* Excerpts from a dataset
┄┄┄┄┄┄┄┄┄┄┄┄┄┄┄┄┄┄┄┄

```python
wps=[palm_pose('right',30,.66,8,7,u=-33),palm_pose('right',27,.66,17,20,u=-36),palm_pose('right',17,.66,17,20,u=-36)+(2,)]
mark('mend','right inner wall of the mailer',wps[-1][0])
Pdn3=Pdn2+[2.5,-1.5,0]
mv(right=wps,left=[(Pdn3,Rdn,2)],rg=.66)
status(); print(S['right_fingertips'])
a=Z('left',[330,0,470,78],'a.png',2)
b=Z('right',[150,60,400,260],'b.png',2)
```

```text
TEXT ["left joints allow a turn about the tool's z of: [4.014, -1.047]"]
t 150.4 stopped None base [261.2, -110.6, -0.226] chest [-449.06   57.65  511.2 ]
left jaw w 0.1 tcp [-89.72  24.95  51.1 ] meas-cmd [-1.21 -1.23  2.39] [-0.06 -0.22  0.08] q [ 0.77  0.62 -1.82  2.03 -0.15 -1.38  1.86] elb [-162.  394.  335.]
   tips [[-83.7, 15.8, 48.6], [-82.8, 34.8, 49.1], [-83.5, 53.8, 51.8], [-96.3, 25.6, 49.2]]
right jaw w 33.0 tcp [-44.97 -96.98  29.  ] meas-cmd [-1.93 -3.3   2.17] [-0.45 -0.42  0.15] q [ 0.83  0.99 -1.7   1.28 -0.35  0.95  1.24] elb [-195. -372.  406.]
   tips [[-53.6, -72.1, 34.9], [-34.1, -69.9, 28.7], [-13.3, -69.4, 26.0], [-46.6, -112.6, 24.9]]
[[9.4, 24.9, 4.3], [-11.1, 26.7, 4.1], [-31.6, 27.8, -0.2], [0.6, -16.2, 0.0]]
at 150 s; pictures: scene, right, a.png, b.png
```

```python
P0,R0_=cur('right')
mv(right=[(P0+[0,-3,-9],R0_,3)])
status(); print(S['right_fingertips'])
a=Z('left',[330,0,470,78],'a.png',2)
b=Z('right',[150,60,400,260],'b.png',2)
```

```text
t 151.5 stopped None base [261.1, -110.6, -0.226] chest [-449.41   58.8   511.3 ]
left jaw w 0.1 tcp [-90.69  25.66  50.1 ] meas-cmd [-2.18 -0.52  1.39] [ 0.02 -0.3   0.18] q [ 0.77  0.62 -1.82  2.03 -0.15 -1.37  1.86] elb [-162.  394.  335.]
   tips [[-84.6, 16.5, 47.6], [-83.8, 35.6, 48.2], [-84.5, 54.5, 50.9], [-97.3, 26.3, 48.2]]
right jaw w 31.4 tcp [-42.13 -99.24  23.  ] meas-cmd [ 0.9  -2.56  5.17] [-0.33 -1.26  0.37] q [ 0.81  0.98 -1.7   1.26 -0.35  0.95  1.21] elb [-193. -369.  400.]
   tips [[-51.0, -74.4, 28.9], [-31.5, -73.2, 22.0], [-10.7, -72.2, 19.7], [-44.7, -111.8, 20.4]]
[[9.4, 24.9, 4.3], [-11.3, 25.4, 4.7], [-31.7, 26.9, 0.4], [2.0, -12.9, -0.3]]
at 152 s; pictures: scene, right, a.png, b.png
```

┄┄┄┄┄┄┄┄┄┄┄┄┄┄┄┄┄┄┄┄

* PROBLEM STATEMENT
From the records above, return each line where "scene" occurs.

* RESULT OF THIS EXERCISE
at 150 s; pictures: scene, right, a.png, b.png
at 152 s; pictures: scene, right, a.png, b.png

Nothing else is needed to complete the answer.